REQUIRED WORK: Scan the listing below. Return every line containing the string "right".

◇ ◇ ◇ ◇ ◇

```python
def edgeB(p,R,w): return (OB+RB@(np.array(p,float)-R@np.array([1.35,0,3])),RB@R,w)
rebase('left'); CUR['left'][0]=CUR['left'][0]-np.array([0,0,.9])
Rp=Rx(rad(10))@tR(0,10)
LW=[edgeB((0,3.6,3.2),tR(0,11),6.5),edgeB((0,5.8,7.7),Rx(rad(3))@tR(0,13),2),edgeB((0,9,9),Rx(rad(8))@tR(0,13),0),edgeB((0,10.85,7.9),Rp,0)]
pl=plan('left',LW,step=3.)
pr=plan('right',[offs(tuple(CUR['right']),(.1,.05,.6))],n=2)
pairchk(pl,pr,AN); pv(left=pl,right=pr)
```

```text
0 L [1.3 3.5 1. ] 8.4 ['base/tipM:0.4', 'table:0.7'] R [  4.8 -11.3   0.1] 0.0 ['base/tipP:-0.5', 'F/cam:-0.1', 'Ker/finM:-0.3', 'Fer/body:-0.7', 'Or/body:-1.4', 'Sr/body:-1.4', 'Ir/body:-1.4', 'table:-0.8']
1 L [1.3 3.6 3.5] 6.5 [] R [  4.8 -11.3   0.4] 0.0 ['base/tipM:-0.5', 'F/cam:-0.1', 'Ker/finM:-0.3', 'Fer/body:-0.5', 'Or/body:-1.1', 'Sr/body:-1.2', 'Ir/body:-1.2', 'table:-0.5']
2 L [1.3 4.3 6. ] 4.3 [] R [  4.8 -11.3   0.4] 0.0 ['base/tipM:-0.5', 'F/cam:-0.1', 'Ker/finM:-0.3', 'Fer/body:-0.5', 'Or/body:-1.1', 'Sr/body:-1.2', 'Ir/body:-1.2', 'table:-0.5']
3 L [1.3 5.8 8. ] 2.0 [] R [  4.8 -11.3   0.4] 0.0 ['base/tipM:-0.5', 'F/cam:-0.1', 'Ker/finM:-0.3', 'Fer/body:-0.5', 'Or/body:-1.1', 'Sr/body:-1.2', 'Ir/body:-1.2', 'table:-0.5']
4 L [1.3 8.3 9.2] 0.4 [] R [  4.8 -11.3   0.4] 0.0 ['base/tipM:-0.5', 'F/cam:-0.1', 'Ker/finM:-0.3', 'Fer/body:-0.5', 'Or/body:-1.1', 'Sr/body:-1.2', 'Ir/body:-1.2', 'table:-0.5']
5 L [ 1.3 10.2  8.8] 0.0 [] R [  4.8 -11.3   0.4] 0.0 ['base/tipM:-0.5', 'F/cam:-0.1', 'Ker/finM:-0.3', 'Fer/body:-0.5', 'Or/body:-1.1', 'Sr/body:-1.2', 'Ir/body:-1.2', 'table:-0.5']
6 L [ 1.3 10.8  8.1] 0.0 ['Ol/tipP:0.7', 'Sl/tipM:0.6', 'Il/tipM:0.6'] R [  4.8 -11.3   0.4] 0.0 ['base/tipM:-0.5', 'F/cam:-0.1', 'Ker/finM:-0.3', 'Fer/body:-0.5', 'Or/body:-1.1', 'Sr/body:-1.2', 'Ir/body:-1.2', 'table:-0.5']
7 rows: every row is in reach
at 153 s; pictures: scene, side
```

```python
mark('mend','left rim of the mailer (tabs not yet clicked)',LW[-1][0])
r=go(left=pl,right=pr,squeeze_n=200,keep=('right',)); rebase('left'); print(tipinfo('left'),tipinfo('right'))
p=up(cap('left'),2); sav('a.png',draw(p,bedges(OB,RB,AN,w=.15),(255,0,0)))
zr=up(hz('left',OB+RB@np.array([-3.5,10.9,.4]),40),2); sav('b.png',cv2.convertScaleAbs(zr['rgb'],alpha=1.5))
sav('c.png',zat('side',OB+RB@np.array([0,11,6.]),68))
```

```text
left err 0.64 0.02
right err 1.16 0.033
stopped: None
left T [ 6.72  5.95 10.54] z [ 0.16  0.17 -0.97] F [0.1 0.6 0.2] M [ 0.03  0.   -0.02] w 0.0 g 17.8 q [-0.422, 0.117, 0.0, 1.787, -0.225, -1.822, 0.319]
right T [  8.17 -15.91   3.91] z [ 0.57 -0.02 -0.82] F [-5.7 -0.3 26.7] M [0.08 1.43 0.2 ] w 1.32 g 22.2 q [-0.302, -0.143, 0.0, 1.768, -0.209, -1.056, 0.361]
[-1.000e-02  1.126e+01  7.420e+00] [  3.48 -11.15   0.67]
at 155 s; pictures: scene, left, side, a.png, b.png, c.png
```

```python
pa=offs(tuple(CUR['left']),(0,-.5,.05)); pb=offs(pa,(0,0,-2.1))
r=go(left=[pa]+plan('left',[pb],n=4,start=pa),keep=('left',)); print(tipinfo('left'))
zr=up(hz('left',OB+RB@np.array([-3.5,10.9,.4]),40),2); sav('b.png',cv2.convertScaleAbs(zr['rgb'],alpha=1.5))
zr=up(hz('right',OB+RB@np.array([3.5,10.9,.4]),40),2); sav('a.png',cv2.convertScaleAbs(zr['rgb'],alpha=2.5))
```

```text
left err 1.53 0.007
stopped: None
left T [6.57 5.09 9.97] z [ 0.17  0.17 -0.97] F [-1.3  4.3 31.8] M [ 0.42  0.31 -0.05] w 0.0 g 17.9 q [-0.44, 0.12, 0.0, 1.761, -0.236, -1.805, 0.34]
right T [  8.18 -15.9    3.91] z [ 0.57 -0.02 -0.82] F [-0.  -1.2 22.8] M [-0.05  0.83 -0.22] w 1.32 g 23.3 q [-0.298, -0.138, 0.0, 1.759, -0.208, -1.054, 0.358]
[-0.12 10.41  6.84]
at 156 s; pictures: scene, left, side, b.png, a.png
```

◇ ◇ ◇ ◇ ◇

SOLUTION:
pr=plan('right',[offs(tuple(CUR['right']),(.1,.05,.6))],n=2)
pairchk(pl,pr,AN); pv(left=pl,right=pr)
r=go(left=pl,right=pr,squeeze_n=200,keep=('right',)); rebase('left'); print(tipinfo('left'),tipinfo('right'))
right err 1.16 0.033
right T [  8.17 -15.91   3.91] z [ 0.57 -0.02 -0.82] F [-5.7 -0.3 26.7] M [0.08 1.43 0.2 ] w 1.32 g 22.2 q [-0.302, -0.143, 0.0, 1.768, -0.209, -1.056, 0.361]
zr=up(hz('right',OB+RB@np.array([3.5,10.9,.4]),40),2); sav('a.png',cv2.convertScaleAbs(zr['rgb'],alpha=2.5))
right T [  8.18 -15.9    3.91] z [ 0.57 -0.02 -0.82] F [-0.  -1.2 22.8] M [-0.05  0.83 -0.22] w 1.32 g 23.3 q [-0.298, -0.138, 0.0, 1.759, -0.208, -1.054, 0.358]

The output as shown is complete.